Die Bundeszentralkartei (BZK) ist das zentrale Register des Bundes und der Länder zu den durchgeführten Entschädigungsverfahren. Bei der Aufnahme eines Verfahrens in die BZK wurde zur eindeutigen Identifizierung eine Nummer vergeben. Diese BZK-Nummer bezieht sich nicht auf eine Person, sondern auf ein Entschädigungsverfahren: Hat eine Person mehrere Ansprüche geltend gemacht (z.B. für sich selbst und für Angehörige), liegt im Normalfall für jedes Verfahren eine eigene BZK-Nummer vor.

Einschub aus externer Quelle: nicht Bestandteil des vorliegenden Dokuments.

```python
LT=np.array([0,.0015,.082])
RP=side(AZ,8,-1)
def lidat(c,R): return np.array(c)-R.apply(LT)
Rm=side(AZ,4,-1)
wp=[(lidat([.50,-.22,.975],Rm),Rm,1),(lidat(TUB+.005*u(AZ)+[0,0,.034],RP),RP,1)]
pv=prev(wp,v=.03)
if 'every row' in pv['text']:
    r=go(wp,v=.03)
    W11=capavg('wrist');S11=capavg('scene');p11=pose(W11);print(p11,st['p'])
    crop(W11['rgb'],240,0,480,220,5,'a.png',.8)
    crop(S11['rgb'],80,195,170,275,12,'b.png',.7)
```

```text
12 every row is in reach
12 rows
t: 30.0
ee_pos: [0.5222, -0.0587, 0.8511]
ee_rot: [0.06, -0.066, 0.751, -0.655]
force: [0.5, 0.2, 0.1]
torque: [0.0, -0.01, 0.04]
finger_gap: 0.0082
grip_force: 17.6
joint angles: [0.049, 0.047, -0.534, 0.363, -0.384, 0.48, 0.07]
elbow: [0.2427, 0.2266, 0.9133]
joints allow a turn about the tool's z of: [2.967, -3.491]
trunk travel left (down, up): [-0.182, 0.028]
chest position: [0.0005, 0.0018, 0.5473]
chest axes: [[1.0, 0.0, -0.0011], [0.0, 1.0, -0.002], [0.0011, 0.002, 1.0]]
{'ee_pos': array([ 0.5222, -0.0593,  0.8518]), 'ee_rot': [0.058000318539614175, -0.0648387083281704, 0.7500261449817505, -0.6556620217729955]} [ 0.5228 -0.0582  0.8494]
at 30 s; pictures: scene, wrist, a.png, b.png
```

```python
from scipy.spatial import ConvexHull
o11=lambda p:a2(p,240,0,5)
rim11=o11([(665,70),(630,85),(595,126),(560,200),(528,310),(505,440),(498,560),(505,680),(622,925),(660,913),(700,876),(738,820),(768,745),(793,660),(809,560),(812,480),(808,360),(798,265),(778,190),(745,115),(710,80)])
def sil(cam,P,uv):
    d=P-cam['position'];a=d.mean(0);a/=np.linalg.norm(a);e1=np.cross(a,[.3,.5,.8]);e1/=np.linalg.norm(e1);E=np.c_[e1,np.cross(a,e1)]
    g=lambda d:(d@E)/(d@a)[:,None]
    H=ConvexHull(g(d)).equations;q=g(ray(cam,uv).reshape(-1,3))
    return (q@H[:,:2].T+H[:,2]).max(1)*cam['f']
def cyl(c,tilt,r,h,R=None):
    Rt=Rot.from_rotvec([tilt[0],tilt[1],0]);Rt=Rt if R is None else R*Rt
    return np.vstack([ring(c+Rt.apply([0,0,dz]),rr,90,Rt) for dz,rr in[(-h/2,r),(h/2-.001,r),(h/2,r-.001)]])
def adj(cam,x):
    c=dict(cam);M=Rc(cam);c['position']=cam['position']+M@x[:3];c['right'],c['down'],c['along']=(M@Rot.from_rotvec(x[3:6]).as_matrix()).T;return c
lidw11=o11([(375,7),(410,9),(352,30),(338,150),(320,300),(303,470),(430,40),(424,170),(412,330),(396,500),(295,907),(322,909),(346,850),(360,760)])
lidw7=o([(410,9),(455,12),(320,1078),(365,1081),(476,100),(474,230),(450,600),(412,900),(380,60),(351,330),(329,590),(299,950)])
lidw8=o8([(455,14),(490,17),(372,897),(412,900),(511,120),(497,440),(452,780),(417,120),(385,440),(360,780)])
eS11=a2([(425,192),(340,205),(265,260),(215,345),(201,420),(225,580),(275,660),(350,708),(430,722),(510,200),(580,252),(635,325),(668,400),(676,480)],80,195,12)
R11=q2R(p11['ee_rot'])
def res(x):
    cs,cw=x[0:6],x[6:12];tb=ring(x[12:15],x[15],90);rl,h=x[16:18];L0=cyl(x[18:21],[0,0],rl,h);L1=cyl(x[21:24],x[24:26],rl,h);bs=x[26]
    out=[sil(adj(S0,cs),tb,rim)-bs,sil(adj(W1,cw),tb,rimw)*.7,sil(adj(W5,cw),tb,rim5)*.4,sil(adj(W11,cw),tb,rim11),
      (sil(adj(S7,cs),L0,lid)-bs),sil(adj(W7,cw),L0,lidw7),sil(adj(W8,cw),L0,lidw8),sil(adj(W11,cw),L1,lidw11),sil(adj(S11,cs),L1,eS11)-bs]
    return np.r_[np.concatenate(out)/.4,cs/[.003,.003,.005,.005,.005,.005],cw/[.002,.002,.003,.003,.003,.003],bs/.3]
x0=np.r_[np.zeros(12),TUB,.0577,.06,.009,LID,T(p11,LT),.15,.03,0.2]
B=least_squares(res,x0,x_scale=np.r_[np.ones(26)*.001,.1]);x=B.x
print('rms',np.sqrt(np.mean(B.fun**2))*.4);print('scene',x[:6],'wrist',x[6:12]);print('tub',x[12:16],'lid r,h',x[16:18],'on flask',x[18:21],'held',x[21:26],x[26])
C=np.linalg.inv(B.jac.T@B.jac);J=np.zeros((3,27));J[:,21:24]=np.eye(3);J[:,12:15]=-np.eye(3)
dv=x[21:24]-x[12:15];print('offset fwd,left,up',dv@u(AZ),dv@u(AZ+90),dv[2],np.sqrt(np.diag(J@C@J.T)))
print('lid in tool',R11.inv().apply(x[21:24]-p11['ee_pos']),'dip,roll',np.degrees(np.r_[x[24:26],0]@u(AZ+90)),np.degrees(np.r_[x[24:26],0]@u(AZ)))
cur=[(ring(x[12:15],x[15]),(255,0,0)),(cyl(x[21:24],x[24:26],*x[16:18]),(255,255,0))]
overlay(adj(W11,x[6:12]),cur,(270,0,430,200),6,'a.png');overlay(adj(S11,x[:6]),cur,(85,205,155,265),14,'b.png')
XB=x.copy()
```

Häufig wurde als BZK-Nr. schlicht das Aktenzeichen der jeweiligen Entschädigungsbehörde übernommen.
Diese Nummer ist für eine Anfrage im entsprechenden Archiv wichtig.
Delikt nach NS-Justiz
Handlungen, die im Nationalsozialismus überhaupt erst kriminalisiert wurden (z.B. Heimtückegesetz, "Judenbegünstigung") oder die die NS-Justiz in verschärftem Maß verfolgte (z.B. Hochverrat).
Verfolgungsgrund
Die hier angegebenen Gründe orientieren sich am Wortlaut der in den Quellen genannten Verfolgungsgründe.
Rolle im Verfahren
„Verfolgte Person“ meint eine Person, die einen Entschädigungsanspruch für einen Schaden durch NS-Verfolgung geltend machte. Wenn der Antrag nicht von der verfolgten Person selbst, sondern von einer anderen Person gestellt wurde, so wird diese als „antragstellend“ angegeben und ihre Beziehung zur verfolgten Person, soweit vorhanden, vermerkt. In den Quellen wird die verfolgte Person mitunter als „Geschädigter“, die antragstellende Person als „Anspruchsberechtigter“ bezeichnet.
Suche im Archivportal-D
Weitere Archivalien zu dieser Person über die Wiedergutmachung hinaus können Sie eventuell im Archivportal-D finden.
Nähere Angaben zum Verfolgungsgrund
Ergänzende oder spezifischere Angaben zu Mitgliedschaft, Gruppenzugehörigkeit bzw. Gruppenzuschreibung, die Anlass für die Verfolgung war.